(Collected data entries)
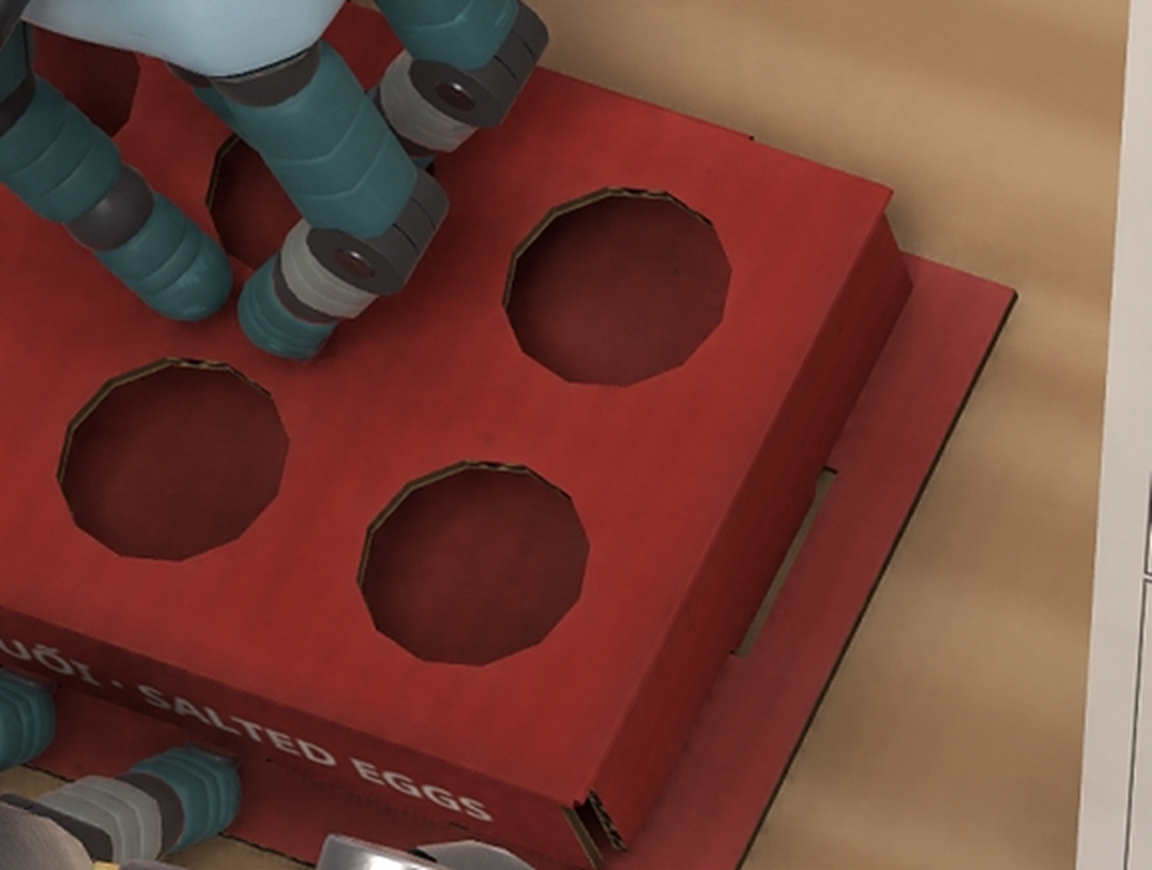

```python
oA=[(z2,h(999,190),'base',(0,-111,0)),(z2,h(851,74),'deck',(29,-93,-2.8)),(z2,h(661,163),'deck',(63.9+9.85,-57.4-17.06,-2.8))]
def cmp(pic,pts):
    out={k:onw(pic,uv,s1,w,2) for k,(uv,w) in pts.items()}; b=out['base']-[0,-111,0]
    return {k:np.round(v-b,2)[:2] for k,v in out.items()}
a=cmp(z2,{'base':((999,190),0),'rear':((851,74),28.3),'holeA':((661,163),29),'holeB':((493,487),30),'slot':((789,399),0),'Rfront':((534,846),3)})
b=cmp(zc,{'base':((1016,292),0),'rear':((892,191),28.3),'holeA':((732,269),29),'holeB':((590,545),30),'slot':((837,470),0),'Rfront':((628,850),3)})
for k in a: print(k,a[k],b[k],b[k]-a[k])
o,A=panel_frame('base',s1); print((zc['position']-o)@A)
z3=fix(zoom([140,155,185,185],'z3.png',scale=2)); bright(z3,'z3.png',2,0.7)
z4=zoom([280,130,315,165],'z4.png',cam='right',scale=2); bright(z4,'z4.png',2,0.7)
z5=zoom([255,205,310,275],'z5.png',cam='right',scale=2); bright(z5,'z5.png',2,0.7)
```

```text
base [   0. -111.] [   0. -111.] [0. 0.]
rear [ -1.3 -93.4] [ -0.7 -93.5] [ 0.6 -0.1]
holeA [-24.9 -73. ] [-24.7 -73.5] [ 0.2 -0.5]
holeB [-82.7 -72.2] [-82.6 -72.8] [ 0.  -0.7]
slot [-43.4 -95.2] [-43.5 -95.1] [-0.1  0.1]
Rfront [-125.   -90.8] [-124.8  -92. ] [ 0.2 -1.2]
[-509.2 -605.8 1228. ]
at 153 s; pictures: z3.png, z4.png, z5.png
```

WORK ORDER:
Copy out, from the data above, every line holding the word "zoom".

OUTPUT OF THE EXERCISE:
z3=fix(zoom([140,155,185,185],'z3.png',scale=2)); bright(z3,'z3.png',2,0.7)
z4=zoom([280,130,315,165],'z4.png',cam='right',scale=2); bright(z4,'z4.png',2,0.7)
z5=zoom([255,205,310,275],'z5.png',cam='right',scale=2); bright(z5,'z5.png',2,0.7)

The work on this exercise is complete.